Naturally the hawks are circling and calling for an earlier tightening. They point to the spike in consumer prices as evidence that there is more inflationary bias in the economy than is healthy, and that, since growth is now assured, we should shift towards an anti-inflationary stance.
As you can tell from my earlier comments I am not so certain about the economy’s growth pattern. Further, my view is that inflation is only a surface phenomenon at present – wages are the real driver of long term inflation, and they are flat – and that austerity budgets will slow the economy from what already appears to be a weak path. Add this all together and there is no justification at all for a tightening. None.

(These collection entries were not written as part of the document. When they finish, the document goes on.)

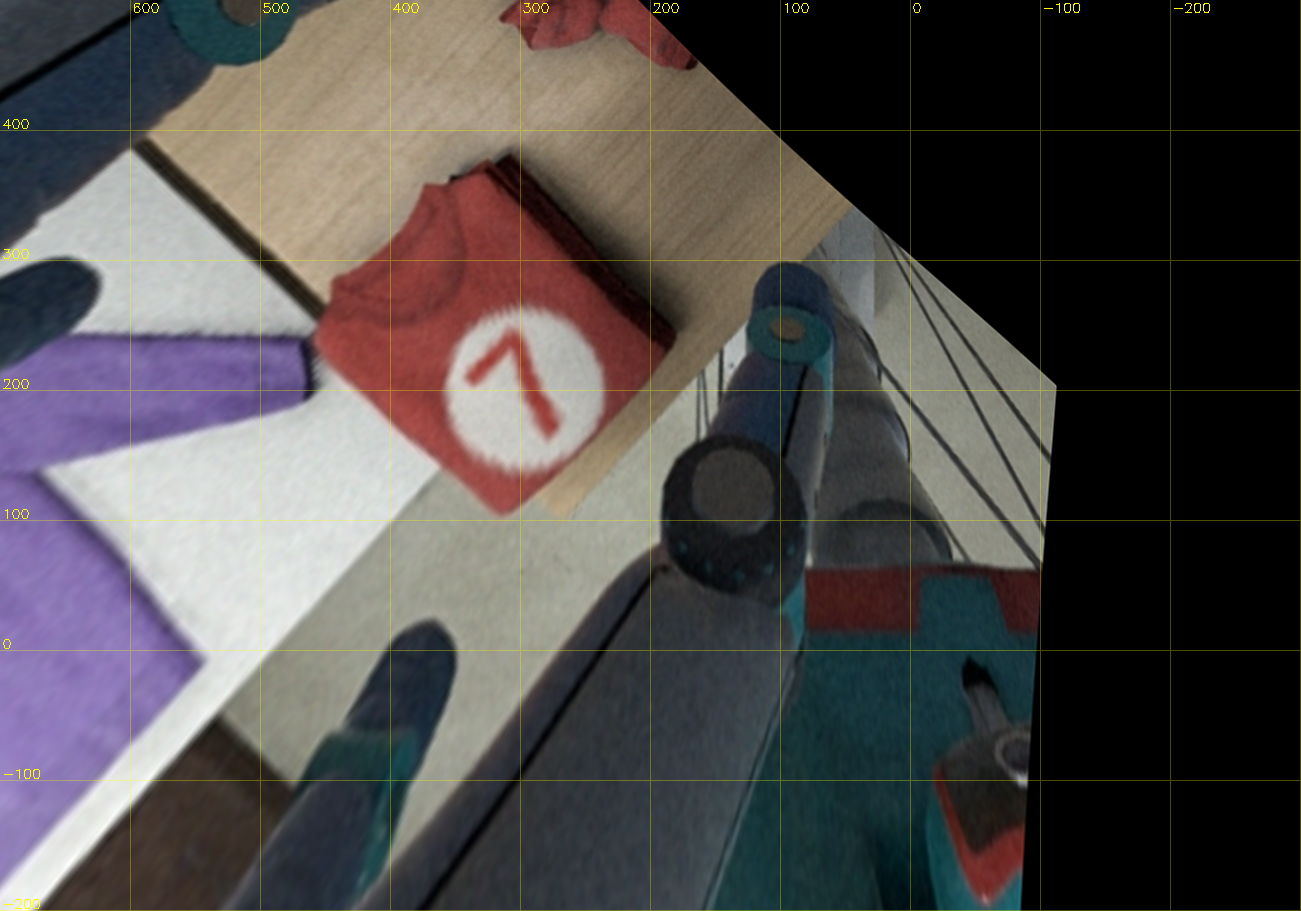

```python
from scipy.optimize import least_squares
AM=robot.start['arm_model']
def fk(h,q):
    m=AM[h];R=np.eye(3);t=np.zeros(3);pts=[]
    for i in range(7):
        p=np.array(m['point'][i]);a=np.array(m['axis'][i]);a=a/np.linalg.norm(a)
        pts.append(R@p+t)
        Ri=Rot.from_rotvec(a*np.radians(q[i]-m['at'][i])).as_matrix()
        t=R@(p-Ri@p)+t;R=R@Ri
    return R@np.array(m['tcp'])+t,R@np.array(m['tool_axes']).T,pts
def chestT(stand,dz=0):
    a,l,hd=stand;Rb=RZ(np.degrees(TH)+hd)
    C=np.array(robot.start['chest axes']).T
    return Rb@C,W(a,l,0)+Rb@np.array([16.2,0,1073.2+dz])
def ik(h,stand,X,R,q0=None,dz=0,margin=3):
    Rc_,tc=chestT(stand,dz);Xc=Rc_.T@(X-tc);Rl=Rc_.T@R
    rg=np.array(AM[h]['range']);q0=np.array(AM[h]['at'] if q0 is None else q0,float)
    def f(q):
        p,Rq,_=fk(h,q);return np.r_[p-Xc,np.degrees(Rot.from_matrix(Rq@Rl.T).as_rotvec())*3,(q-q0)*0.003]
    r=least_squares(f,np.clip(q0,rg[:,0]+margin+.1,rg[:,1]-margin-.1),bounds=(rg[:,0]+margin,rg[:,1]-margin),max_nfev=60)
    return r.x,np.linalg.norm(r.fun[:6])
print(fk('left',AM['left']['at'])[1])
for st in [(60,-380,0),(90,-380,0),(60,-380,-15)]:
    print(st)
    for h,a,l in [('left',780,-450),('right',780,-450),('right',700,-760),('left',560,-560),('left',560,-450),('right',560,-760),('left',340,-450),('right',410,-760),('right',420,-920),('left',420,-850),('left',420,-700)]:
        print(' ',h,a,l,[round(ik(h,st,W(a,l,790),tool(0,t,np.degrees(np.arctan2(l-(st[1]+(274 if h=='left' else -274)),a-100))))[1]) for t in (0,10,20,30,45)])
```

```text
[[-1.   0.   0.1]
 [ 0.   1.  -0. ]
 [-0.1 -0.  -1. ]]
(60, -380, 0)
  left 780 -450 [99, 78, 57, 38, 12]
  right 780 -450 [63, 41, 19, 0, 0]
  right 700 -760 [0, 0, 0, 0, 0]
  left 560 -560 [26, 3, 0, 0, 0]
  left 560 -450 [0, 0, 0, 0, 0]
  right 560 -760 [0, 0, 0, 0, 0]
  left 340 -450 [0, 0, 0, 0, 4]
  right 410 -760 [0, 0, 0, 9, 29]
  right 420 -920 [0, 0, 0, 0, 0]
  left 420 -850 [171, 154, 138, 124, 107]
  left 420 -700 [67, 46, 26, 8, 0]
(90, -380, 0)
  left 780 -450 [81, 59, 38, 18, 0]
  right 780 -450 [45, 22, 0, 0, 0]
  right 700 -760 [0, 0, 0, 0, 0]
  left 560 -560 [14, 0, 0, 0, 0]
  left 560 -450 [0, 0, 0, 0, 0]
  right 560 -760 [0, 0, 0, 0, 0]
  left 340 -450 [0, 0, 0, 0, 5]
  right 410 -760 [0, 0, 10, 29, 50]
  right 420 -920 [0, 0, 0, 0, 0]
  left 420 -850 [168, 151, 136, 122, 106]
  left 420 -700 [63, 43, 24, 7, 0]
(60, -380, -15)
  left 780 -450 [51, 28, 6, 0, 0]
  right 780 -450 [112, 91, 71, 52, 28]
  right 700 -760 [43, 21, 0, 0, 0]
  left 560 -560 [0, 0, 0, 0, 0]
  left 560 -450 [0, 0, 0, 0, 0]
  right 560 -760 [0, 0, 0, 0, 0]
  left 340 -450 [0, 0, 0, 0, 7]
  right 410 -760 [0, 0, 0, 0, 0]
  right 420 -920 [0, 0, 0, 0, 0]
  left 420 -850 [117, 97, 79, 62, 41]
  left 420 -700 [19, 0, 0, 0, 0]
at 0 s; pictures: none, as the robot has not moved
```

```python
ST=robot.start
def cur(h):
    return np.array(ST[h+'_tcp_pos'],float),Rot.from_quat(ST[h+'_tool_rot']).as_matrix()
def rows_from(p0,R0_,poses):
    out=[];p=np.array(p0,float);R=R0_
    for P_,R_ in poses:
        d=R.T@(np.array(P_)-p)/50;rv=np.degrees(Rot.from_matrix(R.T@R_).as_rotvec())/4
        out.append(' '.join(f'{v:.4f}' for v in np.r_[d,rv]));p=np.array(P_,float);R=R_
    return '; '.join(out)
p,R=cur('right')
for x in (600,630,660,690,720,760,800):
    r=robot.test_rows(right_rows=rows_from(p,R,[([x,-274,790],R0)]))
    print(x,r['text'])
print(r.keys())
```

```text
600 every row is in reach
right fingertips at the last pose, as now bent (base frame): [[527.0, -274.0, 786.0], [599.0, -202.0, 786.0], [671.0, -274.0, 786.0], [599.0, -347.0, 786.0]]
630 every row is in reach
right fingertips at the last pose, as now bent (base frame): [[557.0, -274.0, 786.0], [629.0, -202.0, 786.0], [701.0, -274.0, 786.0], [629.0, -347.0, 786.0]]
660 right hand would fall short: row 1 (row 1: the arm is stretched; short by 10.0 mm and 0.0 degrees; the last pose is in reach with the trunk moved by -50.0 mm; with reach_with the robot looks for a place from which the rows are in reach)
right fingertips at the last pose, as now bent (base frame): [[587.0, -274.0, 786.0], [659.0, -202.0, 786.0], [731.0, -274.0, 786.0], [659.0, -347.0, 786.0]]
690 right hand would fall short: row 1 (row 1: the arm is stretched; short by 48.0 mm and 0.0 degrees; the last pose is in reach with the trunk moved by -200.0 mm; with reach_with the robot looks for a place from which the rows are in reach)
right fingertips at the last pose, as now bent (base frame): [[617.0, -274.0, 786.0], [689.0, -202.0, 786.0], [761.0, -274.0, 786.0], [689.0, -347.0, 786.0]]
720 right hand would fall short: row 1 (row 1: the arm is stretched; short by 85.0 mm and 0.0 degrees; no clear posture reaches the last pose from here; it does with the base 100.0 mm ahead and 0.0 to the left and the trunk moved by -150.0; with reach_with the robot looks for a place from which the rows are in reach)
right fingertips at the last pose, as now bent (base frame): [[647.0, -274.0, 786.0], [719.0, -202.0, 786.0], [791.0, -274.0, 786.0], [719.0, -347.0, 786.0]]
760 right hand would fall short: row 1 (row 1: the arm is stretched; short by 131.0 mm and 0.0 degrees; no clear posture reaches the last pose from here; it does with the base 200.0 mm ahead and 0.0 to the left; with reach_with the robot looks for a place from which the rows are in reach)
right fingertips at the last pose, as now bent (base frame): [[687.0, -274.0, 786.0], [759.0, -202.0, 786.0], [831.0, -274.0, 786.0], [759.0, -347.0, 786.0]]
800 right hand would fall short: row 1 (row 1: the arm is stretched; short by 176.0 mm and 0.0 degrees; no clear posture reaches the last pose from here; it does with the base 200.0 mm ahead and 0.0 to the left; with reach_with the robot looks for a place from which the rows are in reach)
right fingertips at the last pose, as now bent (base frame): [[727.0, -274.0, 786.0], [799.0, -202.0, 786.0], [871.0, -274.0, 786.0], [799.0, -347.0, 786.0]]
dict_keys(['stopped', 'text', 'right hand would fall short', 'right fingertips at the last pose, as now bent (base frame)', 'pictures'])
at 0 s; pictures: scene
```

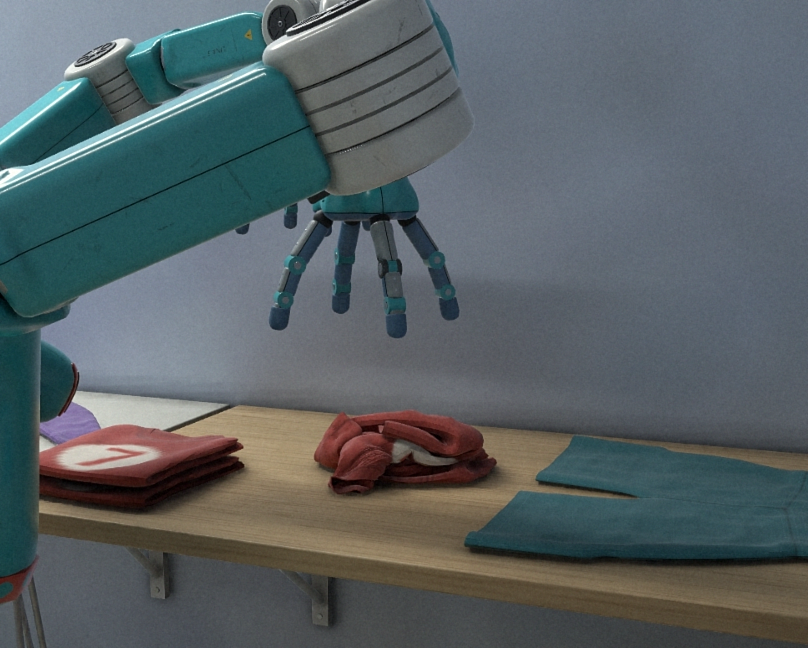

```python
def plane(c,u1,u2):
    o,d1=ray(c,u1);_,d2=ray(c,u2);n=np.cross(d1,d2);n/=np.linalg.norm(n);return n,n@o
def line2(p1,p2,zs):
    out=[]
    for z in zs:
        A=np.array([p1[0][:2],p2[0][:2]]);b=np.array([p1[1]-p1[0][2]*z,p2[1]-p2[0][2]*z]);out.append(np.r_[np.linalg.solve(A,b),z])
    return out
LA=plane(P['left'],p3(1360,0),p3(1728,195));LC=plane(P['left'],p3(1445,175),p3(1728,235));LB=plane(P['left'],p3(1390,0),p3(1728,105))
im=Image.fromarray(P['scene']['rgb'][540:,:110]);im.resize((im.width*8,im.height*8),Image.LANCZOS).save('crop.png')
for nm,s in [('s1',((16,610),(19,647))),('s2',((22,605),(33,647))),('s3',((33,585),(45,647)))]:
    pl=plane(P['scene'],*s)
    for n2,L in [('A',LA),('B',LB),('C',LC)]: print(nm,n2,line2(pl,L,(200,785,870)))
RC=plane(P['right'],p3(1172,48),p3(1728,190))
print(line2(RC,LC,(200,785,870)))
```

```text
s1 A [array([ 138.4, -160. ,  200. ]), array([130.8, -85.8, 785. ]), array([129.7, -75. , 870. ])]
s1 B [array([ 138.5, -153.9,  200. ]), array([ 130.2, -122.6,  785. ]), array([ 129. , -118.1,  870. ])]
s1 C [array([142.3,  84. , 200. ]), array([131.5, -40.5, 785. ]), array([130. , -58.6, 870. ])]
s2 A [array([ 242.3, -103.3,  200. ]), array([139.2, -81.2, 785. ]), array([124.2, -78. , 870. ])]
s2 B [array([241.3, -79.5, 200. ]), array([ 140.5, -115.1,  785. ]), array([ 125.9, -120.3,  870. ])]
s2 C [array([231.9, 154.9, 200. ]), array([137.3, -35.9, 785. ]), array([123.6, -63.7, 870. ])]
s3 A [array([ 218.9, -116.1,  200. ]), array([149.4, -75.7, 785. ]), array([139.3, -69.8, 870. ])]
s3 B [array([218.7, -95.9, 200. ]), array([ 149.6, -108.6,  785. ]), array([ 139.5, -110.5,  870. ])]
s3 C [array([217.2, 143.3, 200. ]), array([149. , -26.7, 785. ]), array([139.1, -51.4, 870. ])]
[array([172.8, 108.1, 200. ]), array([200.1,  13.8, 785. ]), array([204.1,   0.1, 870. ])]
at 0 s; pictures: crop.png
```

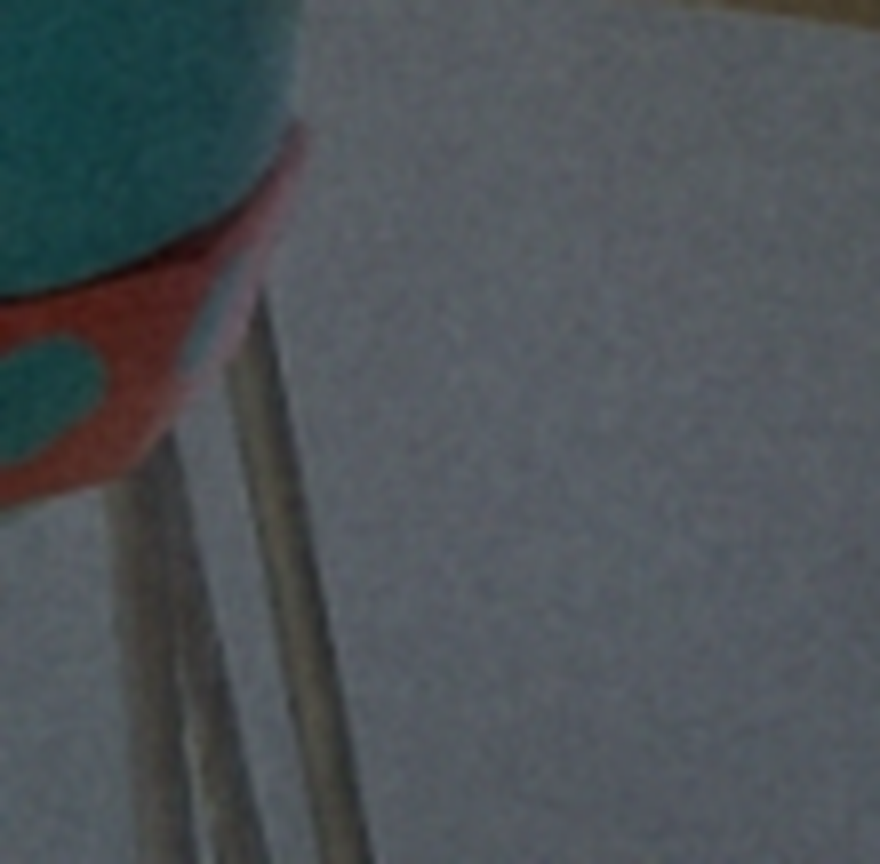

Indeed if we look at the simple Taylor rule often used to indicate the target level of interest rates, we should be calling for substantial easing. The target rate at present is still negative at between -4% and -5%. Since we cannot get negative rates from our current position the only alternative would be to re-up and go for QE3. In the current political environment I doubt that will happen. So the best we can hope for is neutrality for the rest of this year and at least a postponement of a rate hike until next year. Maybe not even then. The irony, of course, in this discussion is that one way to get negative rates would be to allow inflation to rise so a close to zero nominal rate is turned into a sharply negative real rate. But the hawks want to go in the opposite direction. Why? To curtail the very inflation that would have helped. This is truly messed up policy making.
If this is the best scenario we can hope for we are in trouble. Why?
Because all those wobbly indicators, the persistence of high unemployment, a rotten real estate market, distortions in global inflation and trade balances, tightening fiscal policy, and now an end to easy monetary policy combine to suggest slower growth and rising risk.
This is, I am afraid, the price we pay for weakness in 2009/2010 when the opportunity for clear and bold policy was spurned for a muddle through approach on fiscal policy. When the inevitable fiscal burden of cleaning up the mess foisted on us all by the banks caught everyone’s attention, and started a panic – wrongly – over short term budget and debt problems, we were never going to be able to go back and take a second, better, shot at stimulus. Policy has taken on a patchwork texture since, with small side deals taking the place of grand, coordinated, head on attacks on our problems.
So timidity at the top, and a determination to preserve rather than reform the financial system, no matter how rotten it is, has led us into this sideways motion. Neither accelerating nor, yet, declining.
Today’s data confirm that this recovery is just not very strong.
For that, we have only ourselves to blame.